Так извлечь уроки для партии пролетариата! Да, кризис обнаружил недостатки нашей организации. За работу исправления её! На каждом заводе, в каждой роте, в каждом квартале наша организация должна действовать как один человек. (И к каждой такой организации должны быть проверенные крепкие нити от центра.)
И в прошлый понедельник перед полутораста делегатами всероссийской конференции Ленин уверенно вышел со своим остро и сложно составленным докладом о текущем моменте — и снова не ожидал сопротивления — и снова стали рвать у него штурвал из рук. Каменев выставлялся как бы более ярым революционером: как можно от действия теперь звать к разъяснениям! И Ленин стал выглядеть внутри партии болтуном, который ничего не предлагает, кроме агитации и пропаганды? Парадокс! Тактику „разъяснения” он принял для внешних врагов, под травлей, но сейчас и среди своих не мог открыть: за этим „разъяснением” стоят наши миллионные тиражи, каких нет ни у кого, и которые решат дело! Важно не сбросить темп движения, вот и всё! Но не только Каменев оказался твёрже ожидаемого, выступали москвичи: Ногин, Рыков, совсем новые люди, не привычный круг десятилетий, Ленин с ними заседает впервые. А Дзержинский о них: товарищи, которые с нами пережили революцию практически... (Подколка.) И ощутил Ленин, что его резолюция может вполне и вполне не собрать голосов. Распорядился не помещать в „Правде” этих выступлений, не расстраивать сознания рядовых большевиков. И круто изменил тактику: не предложил готовой резолюции, пусть поработает резолютивная комиссия (выиграть несколько дней, переманеврировать силы, оттянуть до конца конференции). А пока на заседаниях текли другие вопросы, успевая и с каждым из них, — Ленин от своей огромной резолюции стал откалывать куски отдельных резолюций — отношение к войне, отношение к Временному правительству, отношение к Интернационалу, — и они проходили в той форме, как нужно, а в последнюю вот эту ночь, и когда часть делегатов уехала, протянул Ленин и остатки текущего момента уже в новом виде. (Да не забудем, что наши резолюции и не приспособлены для широких масс, они только объединят деятельность наших агитаторов.)

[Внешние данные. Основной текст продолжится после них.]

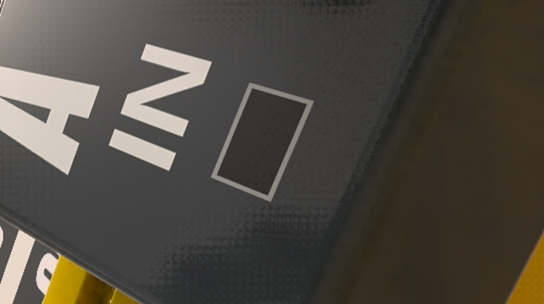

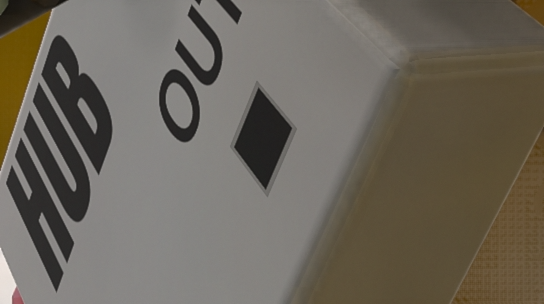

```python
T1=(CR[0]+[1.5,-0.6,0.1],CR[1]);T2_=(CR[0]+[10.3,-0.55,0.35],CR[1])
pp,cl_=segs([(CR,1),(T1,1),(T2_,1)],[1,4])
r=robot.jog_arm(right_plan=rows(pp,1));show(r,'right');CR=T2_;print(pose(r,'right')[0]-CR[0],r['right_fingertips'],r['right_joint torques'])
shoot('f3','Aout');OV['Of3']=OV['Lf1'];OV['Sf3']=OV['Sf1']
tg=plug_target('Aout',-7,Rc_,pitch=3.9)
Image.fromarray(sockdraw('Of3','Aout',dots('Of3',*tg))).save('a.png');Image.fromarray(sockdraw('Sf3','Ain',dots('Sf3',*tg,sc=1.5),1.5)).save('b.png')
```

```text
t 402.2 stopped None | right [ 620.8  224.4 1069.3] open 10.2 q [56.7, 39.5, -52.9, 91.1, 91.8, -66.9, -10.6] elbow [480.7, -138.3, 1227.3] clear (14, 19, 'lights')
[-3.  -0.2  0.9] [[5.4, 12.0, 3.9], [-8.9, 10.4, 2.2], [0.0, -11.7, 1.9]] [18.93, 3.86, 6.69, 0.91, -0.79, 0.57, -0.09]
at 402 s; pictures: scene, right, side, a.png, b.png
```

Наши противники говорят, что революция — буржуазная, и потому рано говорить о социализме? Так повернём: буржуазия не может выйти из создавшегося положения разрухи — и вот почему революция должна идти дальше! Гвоздь резолюции: социализм ставится нами не как прыжок, а как практический выход из создавшейся разрухи. Вот станет Россия одной ногой в социализм — и отметём старое ходячее выражение, что социализм это „массовая казарма”, „массовое чиновничество”, — мы вообще обойдёмся без чиновничества! И крестьяне — заинтересованы в социалистических преобразованиях, а хватит ли у них организованности — мы за них не отвечаем.
И при новом виде резолюции — Ленин не потерпел поражения, Каменев уже не сражался. И та программа, что три недели назад воспринималась как дикая — вот и стала, по кускам, официальной программой партии.
Каменев пока, на данном этапе, останется нашим делегатом в Исполнительном Комитете, хотя и неточный выразитель партийной линии: он хорош для выступлений, респектабельная фигура, и хватит с него. А живое дело — течёт другими каналами. На живое дело всё больше выдвигался Зиновьев. Совершенно доверенный в швейцарские годы и в курсе всех последних секретов — он и в Петрограде быстро приспособился, писал в „Правду” статью за статьёй и ещё обнаружился в новом качестве оратора. На конференции выдвигал его Ленин с частью докладов или ответов вместо себя — Григорий говорил абсолютно слово в слово как надо, его рост архирадует. Тогда, зная его трусоватость, Ленин подкрепил его, что нечего бояться и аудиторий массовых, — нас сейчас никто тронуть не посмеет. И Зиновьев — решился, и отлично справился в Морском корпусе, и на Франко-Русском заводе. И вот на сегодня требовало Ленина совещание фронтовых делегатов (наш Крыленко там), — послал Ленин вместо себя Зиновьева. Инструктировал: быть в меньшинстве — это большое преимущество, можно всё время идти в атаку. Самые выгодные лозунги: земля народу! опубликование тайных договоров! и раскрыть сундуки буржуазии! А про войну говорите особенно умело — тут искусство!
Между прочим присматривался и к Сталину: очень выдержанный, скромный, а умеет нажать на людей, где ему покажешь.